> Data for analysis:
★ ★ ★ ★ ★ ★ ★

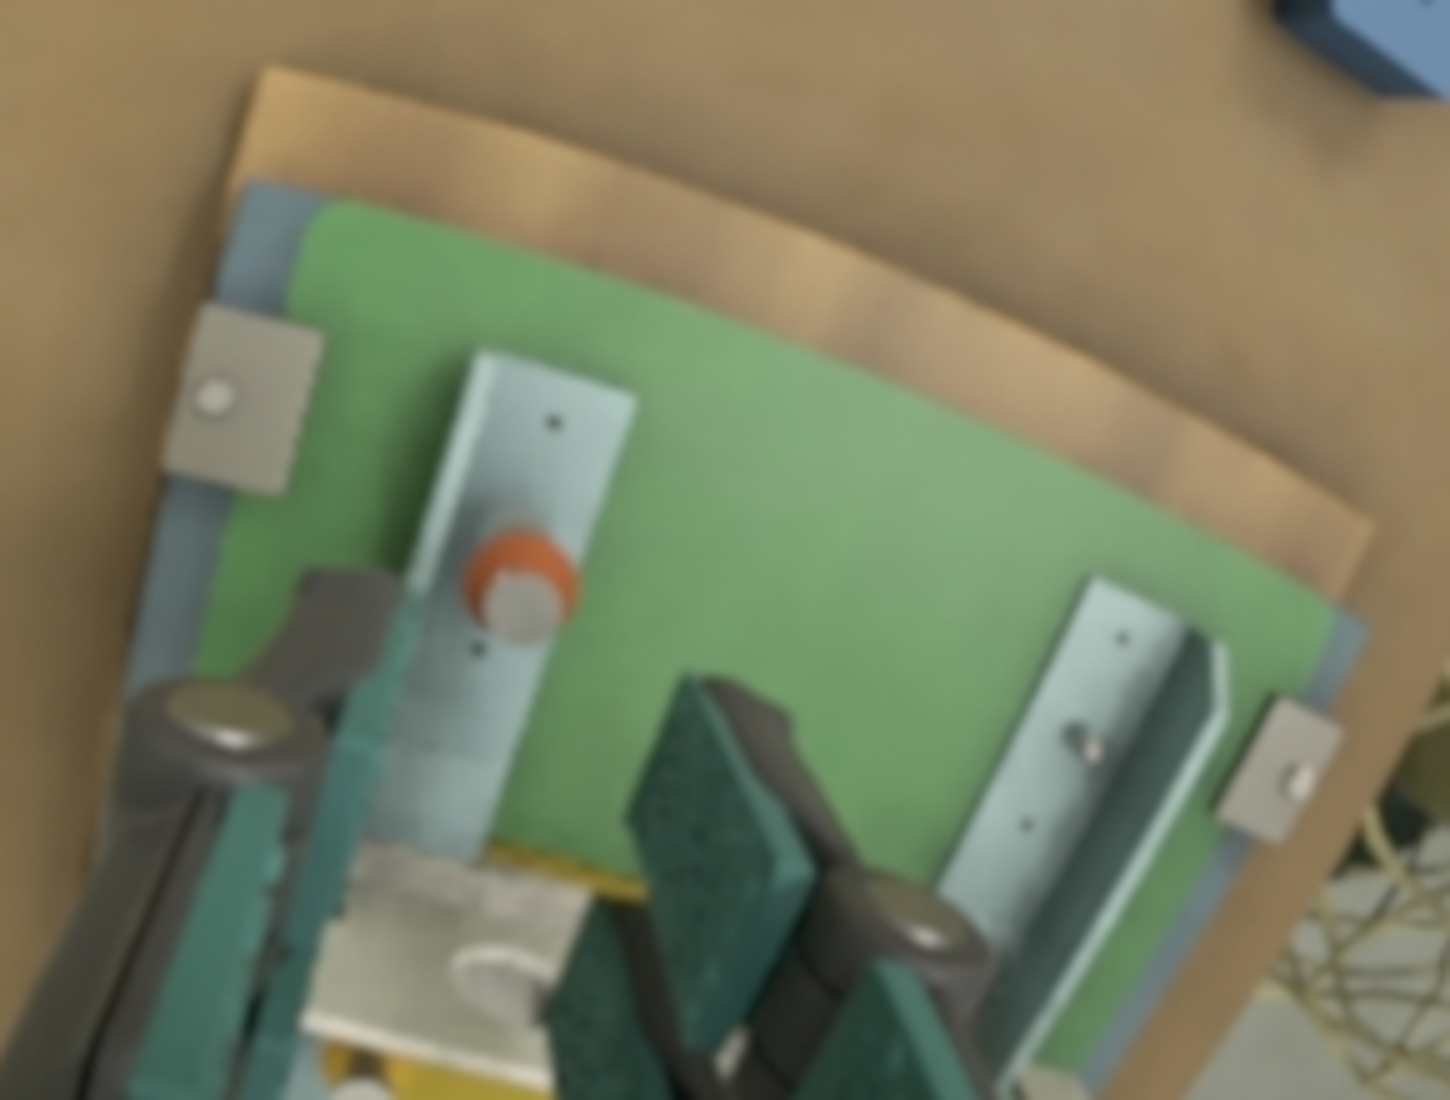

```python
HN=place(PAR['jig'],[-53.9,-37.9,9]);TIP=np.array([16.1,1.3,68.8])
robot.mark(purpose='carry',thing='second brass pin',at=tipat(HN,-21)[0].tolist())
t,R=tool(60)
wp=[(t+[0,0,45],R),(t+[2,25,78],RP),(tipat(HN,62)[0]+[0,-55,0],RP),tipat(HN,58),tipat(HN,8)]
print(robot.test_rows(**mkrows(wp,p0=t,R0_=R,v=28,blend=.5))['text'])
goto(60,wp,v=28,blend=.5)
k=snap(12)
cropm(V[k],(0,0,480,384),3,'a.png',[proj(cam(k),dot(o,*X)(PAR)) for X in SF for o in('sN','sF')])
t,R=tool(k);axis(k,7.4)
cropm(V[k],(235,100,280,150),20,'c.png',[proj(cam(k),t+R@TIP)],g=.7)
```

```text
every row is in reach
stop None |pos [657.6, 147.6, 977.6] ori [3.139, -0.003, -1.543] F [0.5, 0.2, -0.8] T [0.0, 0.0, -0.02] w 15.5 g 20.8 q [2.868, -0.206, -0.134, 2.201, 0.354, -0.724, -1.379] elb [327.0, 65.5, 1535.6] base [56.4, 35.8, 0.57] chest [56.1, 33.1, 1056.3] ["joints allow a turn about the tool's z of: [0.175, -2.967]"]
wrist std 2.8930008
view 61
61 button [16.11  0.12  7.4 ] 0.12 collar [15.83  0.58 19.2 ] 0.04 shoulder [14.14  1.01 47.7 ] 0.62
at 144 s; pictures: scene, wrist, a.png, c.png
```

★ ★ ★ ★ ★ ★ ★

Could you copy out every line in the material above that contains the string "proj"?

cropm(V[k],(0,0,480,384),3,'a.png',[proj(cam(k),dot(o,*X)(PAR)) for X in SF for o in('sN','sF')])
cropm(V[k],(235,100,280,150),20,'c.png',[proj(cam(k),t+R@TIP)],g=.7)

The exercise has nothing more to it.